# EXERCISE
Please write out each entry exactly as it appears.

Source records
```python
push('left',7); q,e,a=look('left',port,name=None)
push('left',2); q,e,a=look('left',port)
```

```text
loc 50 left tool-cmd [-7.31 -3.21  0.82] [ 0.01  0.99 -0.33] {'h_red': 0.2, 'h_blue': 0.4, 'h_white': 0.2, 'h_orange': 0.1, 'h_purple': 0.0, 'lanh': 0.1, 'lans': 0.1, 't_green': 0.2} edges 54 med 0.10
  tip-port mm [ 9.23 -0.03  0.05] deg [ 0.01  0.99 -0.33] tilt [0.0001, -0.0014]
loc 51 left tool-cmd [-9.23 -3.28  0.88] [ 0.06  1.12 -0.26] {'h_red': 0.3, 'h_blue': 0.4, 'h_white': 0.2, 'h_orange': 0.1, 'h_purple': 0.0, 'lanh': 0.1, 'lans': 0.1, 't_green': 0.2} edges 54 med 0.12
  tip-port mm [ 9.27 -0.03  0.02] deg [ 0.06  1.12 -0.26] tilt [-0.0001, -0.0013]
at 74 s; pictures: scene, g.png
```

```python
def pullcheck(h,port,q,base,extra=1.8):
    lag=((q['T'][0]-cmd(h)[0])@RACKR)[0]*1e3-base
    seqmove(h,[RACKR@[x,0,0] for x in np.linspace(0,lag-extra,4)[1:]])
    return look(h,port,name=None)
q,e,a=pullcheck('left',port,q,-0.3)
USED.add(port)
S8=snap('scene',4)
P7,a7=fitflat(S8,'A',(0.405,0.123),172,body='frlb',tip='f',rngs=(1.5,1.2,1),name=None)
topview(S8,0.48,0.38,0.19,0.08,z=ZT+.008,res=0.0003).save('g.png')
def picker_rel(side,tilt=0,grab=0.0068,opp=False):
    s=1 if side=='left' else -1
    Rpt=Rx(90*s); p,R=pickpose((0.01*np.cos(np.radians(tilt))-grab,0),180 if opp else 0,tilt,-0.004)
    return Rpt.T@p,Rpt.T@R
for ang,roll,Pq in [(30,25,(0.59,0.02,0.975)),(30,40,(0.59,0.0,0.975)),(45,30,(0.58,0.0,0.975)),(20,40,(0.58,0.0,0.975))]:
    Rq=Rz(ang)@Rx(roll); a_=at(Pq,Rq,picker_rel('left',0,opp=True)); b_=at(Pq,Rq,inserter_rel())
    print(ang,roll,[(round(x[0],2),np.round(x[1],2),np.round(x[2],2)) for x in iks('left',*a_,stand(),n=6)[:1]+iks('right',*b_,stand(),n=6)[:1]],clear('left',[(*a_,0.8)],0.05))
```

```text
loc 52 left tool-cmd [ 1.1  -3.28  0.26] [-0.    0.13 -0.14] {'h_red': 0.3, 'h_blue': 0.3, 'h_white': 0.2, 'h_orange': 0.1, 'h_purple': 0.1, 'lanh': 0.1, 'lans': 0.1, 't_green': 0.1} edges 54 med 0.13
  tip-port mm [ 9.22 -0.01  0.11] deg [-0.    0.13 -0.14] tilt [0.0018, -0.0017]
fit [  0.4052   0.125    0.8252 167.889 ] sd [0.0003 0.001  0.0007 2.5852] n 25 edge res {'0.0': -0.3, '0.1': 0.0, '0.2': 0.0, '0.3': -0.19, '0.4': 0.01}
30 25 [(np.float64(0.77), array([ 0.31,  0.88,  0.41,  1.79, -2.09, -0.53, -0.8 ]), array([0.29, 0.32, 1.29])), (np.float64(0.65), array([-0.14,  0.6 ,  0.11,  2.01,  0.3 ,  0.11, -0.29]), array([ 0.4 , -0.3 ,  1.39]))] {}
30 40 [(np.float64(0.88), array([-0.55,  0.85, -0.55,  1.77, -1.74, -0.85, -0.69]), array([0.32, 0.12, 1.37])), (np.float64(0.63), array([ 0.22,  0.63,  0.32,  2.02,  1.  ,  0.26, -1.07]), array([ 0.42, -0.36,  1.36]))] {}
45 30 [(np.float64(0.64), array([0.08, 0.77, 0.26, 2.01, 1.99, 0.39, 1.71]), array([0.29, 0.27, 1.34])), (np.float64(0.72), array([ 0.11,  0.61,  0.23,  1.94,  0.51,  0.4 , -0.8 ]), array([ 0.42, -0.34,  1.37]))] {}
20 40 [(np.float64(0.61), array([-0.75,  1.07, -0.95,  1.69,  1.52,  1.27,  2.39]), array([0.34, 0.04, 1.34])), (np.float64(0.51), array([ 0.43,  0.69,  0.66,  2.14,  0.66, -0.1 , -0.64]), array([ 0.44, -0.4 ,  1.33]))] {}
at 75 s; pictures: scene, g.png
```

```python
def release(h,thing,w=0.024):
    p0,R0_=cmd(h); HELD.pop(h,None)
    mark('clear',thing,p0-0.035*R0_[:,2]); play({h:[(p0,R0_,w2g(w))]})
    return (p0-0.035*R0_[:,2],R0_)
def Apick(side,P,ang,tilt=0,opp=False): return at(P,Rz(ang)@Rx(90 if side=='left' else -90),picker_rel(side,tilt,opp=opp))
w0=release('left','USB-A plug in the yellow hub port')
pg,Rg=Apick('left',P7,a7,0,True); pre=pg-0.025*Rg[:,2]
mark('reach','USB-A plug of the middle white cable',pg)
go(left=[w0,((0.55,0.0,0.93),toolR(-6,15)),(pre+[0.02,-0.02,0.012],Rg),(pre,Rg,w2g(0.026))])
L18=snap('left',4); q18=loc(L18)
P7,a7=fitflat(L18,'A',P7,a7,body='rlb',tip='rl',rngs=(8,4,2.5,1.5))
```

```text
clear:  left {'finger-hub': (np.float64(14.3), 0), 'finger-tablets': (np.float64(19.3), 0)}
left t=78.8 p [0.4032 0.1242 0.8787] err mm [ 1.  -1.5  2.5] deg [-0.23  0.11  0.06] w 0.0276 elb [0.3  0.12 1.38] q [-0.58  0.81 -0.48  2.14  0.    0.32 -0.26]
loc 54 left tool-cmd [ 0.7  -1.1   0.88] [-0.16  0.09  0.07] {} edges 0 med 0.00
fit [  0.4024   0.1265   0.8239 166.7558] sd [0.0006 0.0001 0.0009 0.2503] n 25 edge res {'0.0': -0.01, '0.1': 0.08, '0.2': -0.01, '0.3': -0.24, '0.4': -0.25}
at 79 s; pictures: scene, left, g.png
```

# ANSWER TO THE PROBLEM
```python
push('left',7); q,e,a=look('left',port,name=None)
push('left',2); q,e,a=look('left',port)
```

```text
loc 50 left tool-cmd [-7.31 -3.21  0.82] [ 0.01  0.99 -0.33] {'h_red': 0.2, 'h_blue': 0.4, 'h_white': 0.2, 'h_orange': 0.1, 'h_purple': 0.0, 'lanh': 0.1, 'lans': 0.1, 't_green': 0.2} edges 54 med 0.10
  tip-port mm [ 9.23 -0.03  0.05] deg [ 0.01  0.99 -0.33] tilt [0.0001, -0.0014]
loc 51 left tool-cmd [-9.23 -3.28  0.88] [ 0.06  1.12 -0.26] {'h_red': 0.3, 'h_blue': 0.4, 'h_white': 0.2, 'h_orange': 0.1, 'h_purple': 0.0, 'lanh': 0.1, 'lans': 0.1, 't_green': 0.2} edges 54 med 0.12
  tip-port mm [ 9.27 -0.03  0.02] deg [ 0.06  1.12 -0.26] tilt [-0.0001, -0.0013]
at 74 s; pictures: scene, g.png
```

```python
def pullcheck(h,port,q,base,extra=1.8):
    lag=((q['T'][0]-cmd(h)[0])@RACKR)[0]*1e3-base
    seqmove(h,[RACKR@[x,0,0] for x in np.linspace(0,lag-extra,4)[1:]])
    return look(h,port,name=None)
q,e,a=pullcheck('left',port,q,-0.3)
USED.add(port)
S8=snap('scene',4)
P7,a7=fitflat(S8,'A',(0.405,0.123),172,body='frlb',tip='f',rngs=(1.5,1.2,1),name=None)
topview(S8,0.48,0.38,0.19,0.08,z=ZT+.008,res=0.0003).save('g.png')
def picker_rel(side,tilt=0,grab=0.0068,opp=False):
    s=1 if side=='left' else -1
    Rpt=Rx(90*s); p,R=pickpose((0.01*np.cos(np.radians(tilt))-grab,0),180 if opp else 0,tilt,-0.004)
    return Rpt.T@p,Rpt.T@R
for ang,roll,Pq in [(30,25,(0.59,0.02,0.975)),(30,40,(0.59,0.0,0.975)),(45,30,(0.58,0.0,0.975)),(20,40,(0.58,0.0,0.975))]:
    Rq=Rz(ang)@Rx(roll); a_=at(Pq,Rq,picker_rel('left',0,opp=True)); b_=at(Pq,Rq,inserter_rel())
    print(ang,roll,[(round(x[0],2),np.round(x[1],2),np.round(x[2],2)) for x in iks('left',*a_,stand(),n=6)[:1]+iks('right',*b_,stand(),n=6)[:1]],clear('left',[(*a_,0.8)],0.05))
```

```text
loc 52 left tool-cmd [ 1.1  -3.28  0.26] [-0.    0.13 -0.14] {'h_red': 0.3, 'h_blue': 0.3, 'h_white': 0.2, 'h_orange': 0.1, 'h_purple': 0.1, 'lanh': 0.1, 'lans': 0.1, 't_green': 0.1} edges 54 med 0.13
  tip-port mm [ 9.22 -0.01  0.11] deg [-0.    0.13 -0.14] tilt [0.0018, -0.0017]
fit [  0.4052   0.125    0.8252 167.889 ] sd [0.0003 0.001  0.0007 2.5852] n 25 edge res {'0.0': -0.3, '0.1': 0.0, '0.2': 0.0, '0.3': -0.19, '0.4': 0.01}
30 25 [(np.float64(0.77), array([ 0.31,  0.88,  0.41,  1.79, -2.09, -0.53, -0.8 ]), array([0.29, 0.32, 1.29])), (np.float64(0.65), array([-0.14,  0.6 ,  0.11,  2.01,  0.3 ,  0.11, -0.29]), array([ 0.4 , -0.3 ,  1.39]))] {}
30 40 [(np.float64(0.88), array([-0.55,  0.85, -0.55,  1.77, -1.74, -0.85, -0.69]), array([0.32, 0.12, 1.37])), (np.float64(0.63), array([ 0.22,  0.63,  0.32,  2.02,  1.  ,  0.26, -1.07]), array([ 0.42, -0.36,  1.36]))] {}
45 30 [(np.float64(0.64), array([0.08, 0.77, 0.26, 2.01, 1.99, 0.39, 1.71]), array([0.29, 0.27, 1.34])), (np.float64(0.72), array([ 0.11,  0.61,  0.23,  1.94,  0.51,  0.4 , -0.8 ]), array([ 0.42, -0.34,  1.37]))] {}
20 40 [(np.float64(0.61), array([-0.75,  1.07, -0.95,  1.69,  1.52,  1.27,  2.39]), array([0.34, 0.04, 1.34])), (np.float64(0.51), array([ 0.43,  0.69,  0.66,  2.14,  0.66, -0.1 , -0.64]), array([ 0.44, -0.4 ,  1.33]))] {}
at 75 s; pictures: scene, g.png
```

```python
def release(h,thing,w=0.024):
    p0,R0_=cmd(h); HELD.pop(h,None)
    mark('clear',thing,p0-0.035*R0_[:,2]); play({h:[(p0,R0_,w2g(w))]})
    return (p0-0.035*R0_[:,2],R0_)
def Apick(side,P,ang,tilt=0,opp=False): return at(P,Rz(ang)@Rx(90 if side=='left' else -90),picker_rel(side,tilt,opp=opp))
w0=release('left','USB-A plug in the yellow hub port')
pg,Rg=Apick('left',P7,a7,0,True); pre=pg-0.025*Rg[:,2]
mark('reach','USB-A plug of the middle white cable',pg)
go(left=[w0,((0.55,0.0,0.93),toolR(-6,15)),(pre+[0.02,-0.02,0.012],Rg),(pre,Rg,w2g(0.026))])
L18=snap('left',4); q18=loc(L18)
P7,a7=fitflat(L18,'A',P7,a7,body='rlb',tip='rl',rngs=(8,4,2.5,1.5))
```

```text
clear:  left {'finger-hub': (np.float64(14.3), 0), 'finger-tablets': (np.float64(19.3), 0)}
left t=78.8 p [0.4032 0.1242 0.8787] err mm [ 1.  -1.5  2.5] deg [-0.23  0.11  0.06] w 0.0276 elb [0.3  0.12 1.38] q [-0.58  0.81 -0.48  2.14  0.    0.32 -0.26]
loc 54 left tool-cmd [ 0.7  -1.1   0.88] [-0.16  0.09  0.07] {} edges 0 med 0.00
fit [  0.4024   0.1265   0.8239 166.7558] sd [0.0006 0.0001 0.0009 0.2503] n 25 edge res {'0.0': -0.01, '0.1': 0.08, '0.2': -0.01, '0.3': -0.24, '0.4': -0.25}
at 79 s; pictures: scene, left, g.png
```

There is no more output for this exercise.